I think people should ignore all this nonsense about counting holes and just look at what actually happens in more examples.

In particular, your intuition about top homology having something to do with enclosing volumes is not quite correct. I interpret this to mean that you have in mind a manifold which is the boundary of another manifold (the same way that the sphere $S^n$ is the boundary of the disk $D^{n+1}$), and it's not true that a manifold has to be a boundary in order to have nonvanishing top homology. The simplest closed counterexample is $4$-dimensional: the complex projective plane $\mathbb{CP}^2$ is a $4$-manifold with $H_4 = \mathbb{Z}$, but it's known not to be the boundary of a $5$-manifold.

Whether top homology vanishes or not instead has to do with orientability.

It's possible to directly visualize the case of $\mathbb{RP}^2$, so let's do it. In this case $\pi_1 \cong H_1 \cong \mathbb{Z}_2$, so the goal is to visualize why there's some loop which isn't trivial but such that twice that loop is trivial. Visualize $\mathbb{RP}^2$ as a disk $D^2$, but where antipodal points on the boundary have been identified. We'll consider loops starting and ending at the origin.

I claim that a representative of a generator of $\pi_1 \cong H_1$ is given by the loop which starts at the origin, goes up to the boundary, gets identified with the opposite point, and goes up back to the origin. Try nudging this loop around for a bit so you believe that it's not nullhomotopic: the point is that you can't nudge it away from the boundary because the two (antipodal, hence identified) points it's intersecting the boundary at can never annihilate.

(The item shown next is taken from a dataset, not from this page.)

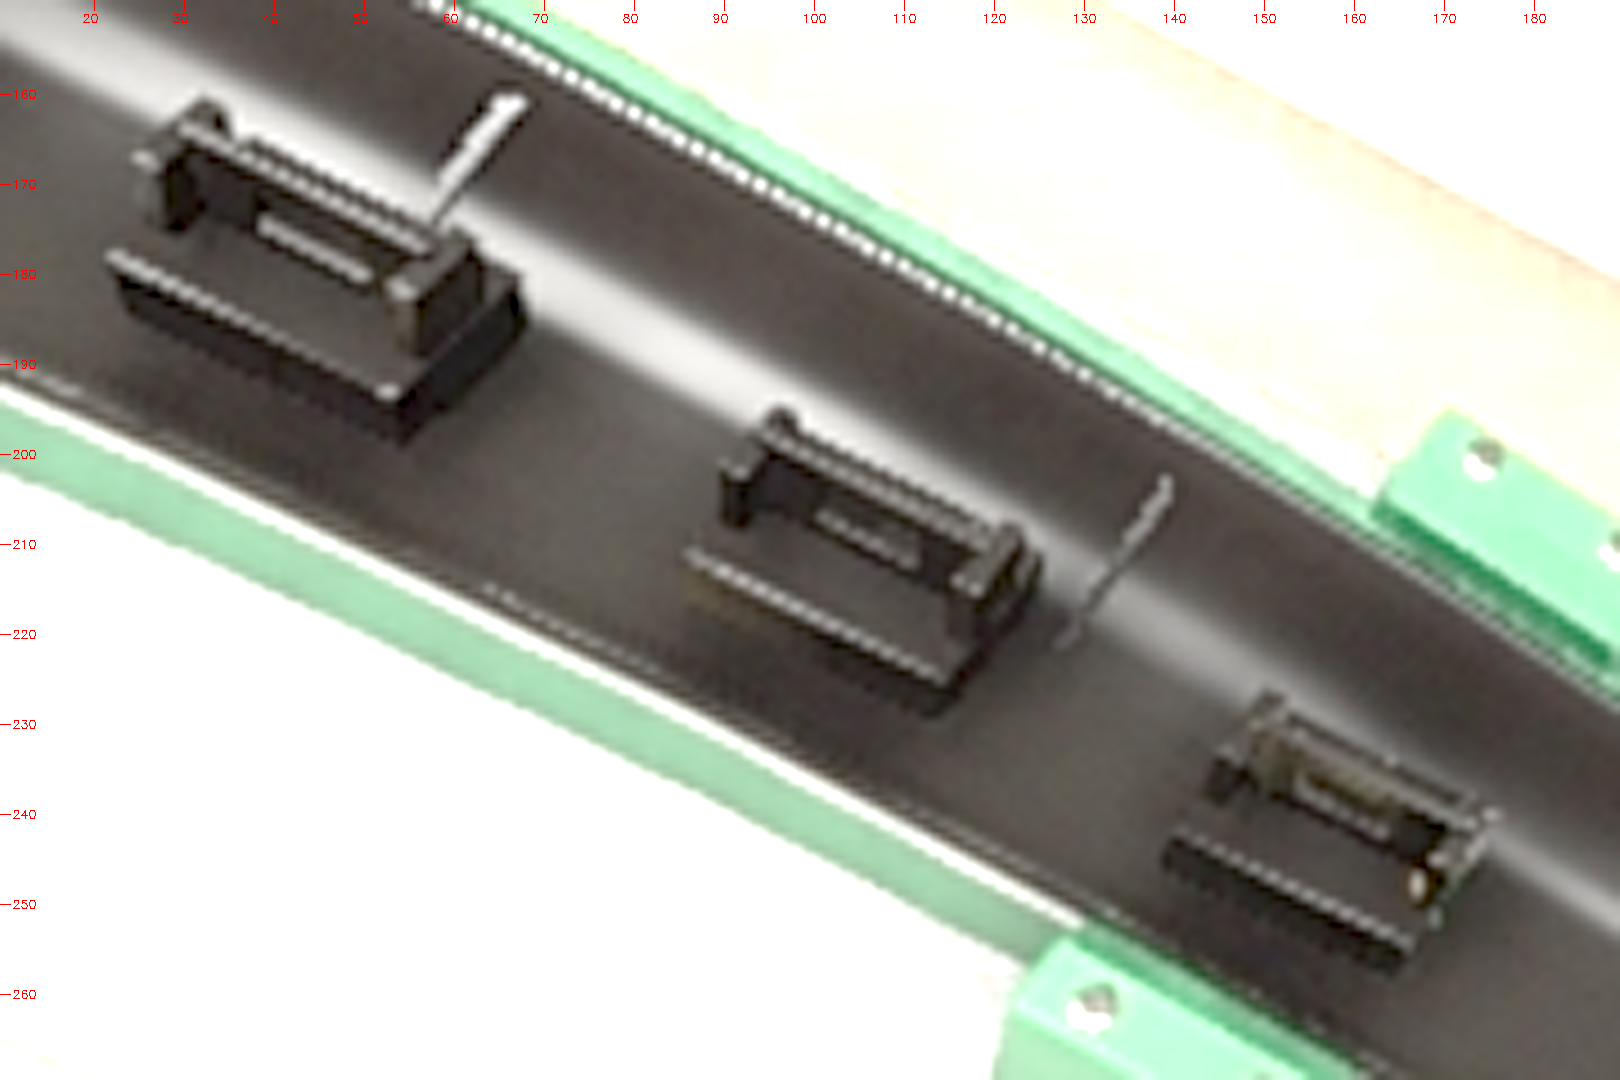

Now we want to visualize why twice this loop is nullhomotopic. It will be convenient to nudge the loop so that it hits the boundary at four points, which come in two antipodal pairs $A, A', B, B'$, so that the loop hits them in that order before returning to the origin. At this point it would be helpful to draw a diagram if you haven't already; the disk, and the two loops in it, should look a bit like a tennis ball in profile. Now, nudge the loop so that $A, B'$ get closer together, and hence, since they're constrained to be antipodes, $A', B$ also get closer together. Eventually you'll have nudged them enough that you'll see that you can finally pull the curve away from the boundary: as you do so, $A', B$ annihilate each other, and then $A, B'$ annihilate each other.

A similar visualization works for the Klein bottle, visualized as a square with its sides identified appropriately.

Solution 2:

I'm not sure how to describe this precisely, but i had this question myself and this is a qualitative answer that I found intuitive:

In these spaces you can place a loop which is not trivial, but if you trace the loop twice, the result can be continuously deformed within the space to become trivial. That is the loop is it's own inverse.

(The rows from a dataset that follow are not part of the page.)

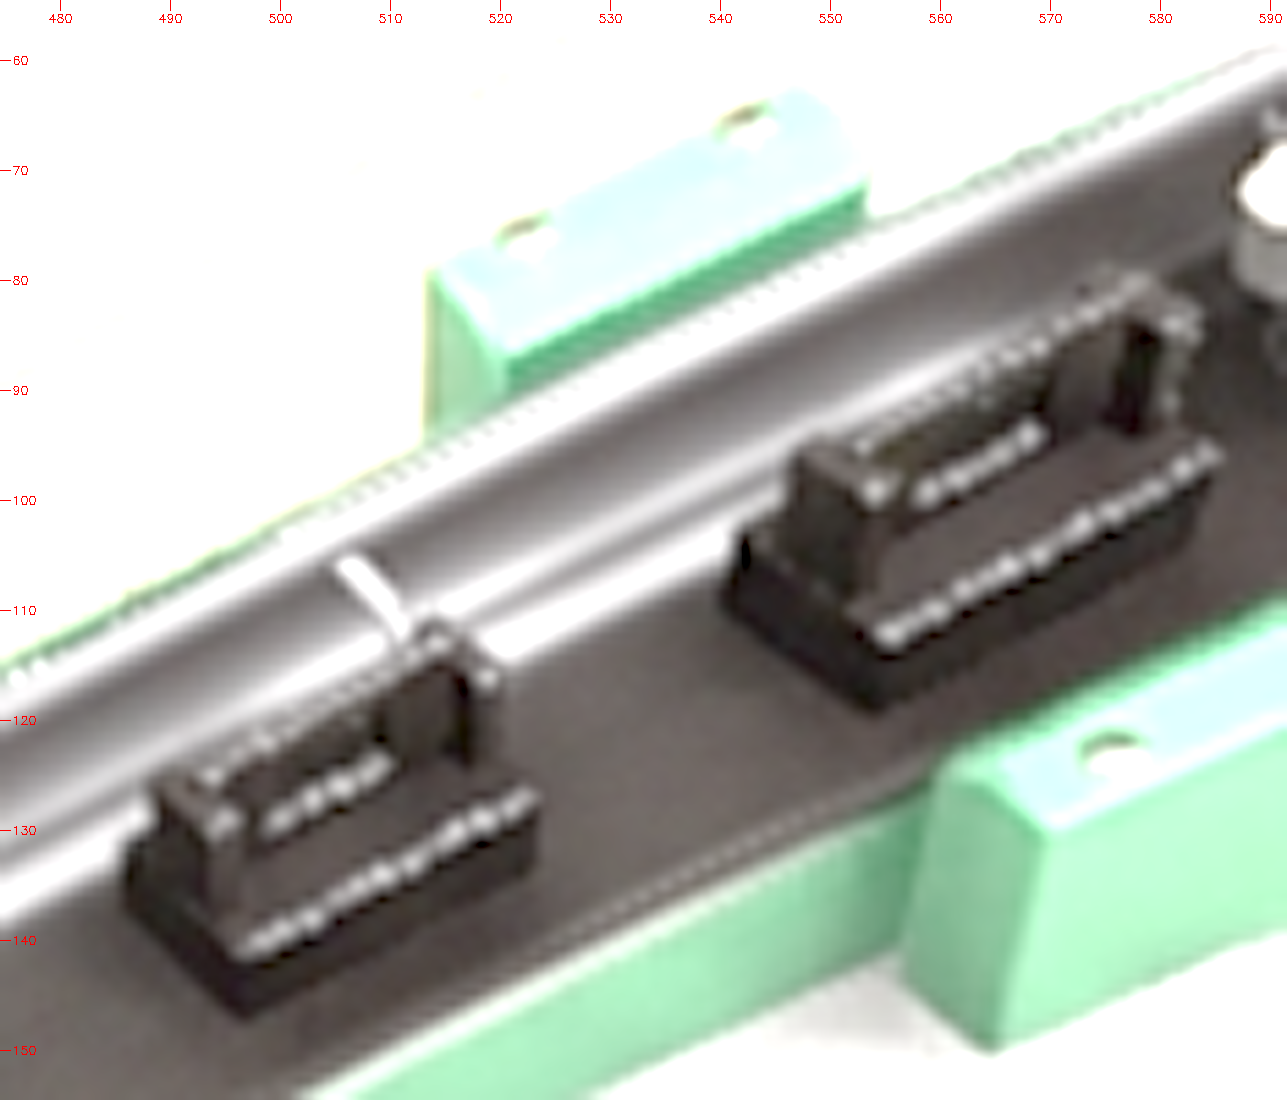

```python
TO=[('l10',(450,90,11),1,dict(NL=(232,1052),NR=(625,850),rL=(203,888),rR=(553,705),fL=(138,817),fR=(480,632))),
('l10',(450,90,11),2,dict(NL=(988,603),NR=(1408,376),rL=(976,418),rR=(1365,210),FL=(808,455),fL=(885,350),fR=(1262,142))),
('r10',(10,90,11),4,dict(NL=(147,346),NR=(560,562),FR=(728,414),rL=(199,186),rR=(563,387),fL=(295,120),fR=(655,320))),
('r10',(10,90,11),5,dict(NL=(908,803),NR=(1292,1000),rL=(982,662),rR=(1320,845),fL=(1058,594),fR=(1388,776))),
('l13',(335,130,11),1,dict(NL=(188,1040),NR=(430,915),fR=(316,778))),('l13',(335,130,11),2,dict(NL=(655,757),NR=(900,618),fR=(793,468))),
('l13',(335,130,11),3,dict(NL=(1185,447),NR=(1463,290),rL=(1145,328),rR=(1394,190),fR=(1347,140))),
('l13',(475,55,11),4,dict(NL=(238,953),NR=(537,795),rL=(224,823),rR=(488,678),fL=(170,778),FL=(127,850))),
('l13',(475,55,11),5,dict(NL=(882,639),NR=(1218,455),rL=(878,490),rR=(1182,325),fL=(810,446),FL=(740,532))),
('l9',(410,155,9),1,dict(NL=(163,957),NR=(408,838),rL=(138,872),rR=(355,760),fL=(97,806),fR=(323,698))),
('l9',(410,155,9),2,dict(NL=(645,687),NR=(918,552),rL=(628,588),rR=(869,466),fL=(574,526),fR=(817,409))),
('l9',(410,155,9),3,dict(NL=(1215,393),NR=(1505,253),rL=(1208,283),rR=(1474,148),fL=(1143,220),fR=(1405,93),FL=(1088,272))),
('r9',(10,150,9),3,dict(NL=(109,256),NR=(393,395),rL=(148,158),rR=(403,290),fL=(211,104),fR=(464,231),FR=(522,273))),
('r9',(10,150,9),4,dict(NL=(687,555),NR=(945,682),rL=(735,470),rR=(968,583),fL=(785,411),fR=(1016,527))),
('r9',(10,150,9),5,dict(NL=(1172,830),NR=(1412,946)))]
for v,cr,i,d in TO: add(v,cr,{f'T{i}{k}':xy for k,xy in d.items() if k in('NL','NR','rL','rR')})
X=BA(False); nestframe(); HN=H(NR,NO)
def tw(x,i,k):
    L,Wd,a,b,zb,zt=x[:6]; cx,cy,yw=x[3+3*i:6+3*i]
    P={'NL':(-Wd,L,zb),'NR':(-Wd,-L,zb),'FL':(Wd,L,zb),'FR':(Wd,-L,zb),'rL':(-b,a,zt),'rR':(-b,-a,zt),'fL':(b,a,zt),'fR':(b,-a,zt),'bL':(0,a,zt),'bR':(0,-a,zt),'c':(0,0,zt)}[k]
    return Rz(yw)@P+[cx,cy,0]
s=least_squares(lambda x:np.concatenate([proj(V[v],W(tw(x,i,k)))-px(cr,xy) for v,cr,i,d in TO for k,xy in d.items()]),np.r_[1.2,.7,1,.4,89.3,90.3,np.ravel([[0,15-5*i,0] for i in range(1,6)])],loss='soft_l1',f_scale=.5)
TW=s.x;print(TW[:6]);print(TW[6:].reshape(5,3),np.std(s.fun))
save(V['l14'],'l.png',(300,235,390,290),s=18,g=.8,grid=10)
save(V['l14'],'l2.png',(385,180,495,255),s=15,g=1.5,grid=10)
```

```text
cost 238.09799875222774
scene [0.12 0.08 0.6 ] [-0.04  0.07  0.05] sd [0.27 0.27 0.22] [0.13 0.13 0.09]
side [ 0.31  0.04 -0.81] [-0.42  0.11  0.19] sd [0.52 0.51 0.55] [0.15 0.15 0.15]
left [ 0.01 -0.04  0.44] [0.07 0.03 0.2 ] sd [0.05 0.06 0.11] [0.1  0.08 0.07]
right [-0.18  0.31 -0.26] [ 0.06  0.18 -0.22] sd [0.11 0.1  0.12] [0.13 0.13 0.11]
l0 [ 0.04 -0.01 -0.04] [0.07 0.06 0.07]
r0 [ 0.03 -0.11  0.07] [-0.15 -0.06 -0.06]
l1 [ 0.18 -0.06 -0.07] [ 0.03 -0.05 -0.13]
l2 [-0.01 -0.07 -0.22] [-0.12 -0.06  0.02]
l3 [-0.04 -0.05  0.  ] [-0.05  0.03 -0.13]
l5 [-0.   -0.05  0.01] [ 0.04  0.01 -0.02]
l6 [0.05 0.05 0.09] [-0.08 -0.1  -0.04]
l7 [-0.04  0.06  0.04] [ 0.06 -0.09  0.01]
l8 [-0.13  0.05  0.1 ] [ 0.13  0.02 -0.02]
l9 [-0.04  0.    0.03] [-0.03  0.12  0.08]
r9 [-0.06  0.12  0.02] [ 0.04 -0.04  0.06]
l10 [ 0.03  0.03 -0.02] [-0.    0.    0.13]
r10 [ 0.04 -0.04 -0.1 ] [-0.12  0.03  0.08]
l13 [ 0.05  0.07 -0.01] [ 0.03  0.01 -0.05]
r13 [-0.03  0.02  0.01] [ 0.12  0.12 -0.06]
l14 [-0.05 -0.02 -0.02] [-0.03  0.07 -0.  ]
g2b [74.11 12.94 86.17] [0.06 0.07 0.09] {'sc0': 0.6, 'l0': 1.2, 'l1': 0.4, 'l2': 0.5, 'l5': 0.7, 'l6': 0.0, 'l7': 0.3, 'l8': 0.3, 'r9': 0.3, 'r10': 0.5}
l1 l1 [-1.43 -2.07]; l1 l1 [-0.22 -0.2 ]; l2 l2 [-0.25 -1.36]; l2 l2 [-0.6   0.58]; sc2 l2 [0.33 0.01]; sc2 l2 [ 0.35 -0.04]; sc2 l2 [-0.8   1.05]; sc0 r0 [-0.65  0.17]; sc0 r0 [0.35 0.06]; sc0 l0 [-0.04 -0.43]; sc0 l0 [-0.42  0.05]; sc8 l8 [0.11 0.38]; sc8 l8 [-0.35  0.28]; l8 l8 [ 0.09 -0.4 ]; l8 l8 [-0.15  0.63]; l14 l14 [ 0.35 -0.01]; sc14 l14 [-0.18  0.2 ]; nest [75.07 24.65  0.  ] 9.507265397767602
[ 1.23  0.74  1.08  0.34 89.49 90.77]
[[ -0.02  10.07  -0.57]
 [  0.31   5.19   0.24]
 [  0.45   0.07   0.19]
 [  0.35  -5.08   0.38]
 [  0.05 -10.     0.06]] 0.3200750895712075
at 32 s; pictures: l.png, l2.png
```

In the $\mathbb{RP}^2$ case, consider $\mathbb{RP}^2$ as the quotient space of the square in the standard way, draw a line from a corner to the opposite corner. You can convince yourself that this is a non trivial loop, but by continuously rotating the line about $180^\circ$, the opposite ends are always identified under the quotient map so we are continuously moving the loop, but we reverse the orientation, so the loop is it's own inverse.

We can do a similar thing with the Klein bottle. Consider the Klein bottle as the cylinder, with top and bottom circles identified with opposite orientation. The loop around the top circle is then the same as the loop around the bottom circle with opposite orientation. Mapping it continuously to itself by moving it down the cylinder shows then that it is in some sense it's own inverse.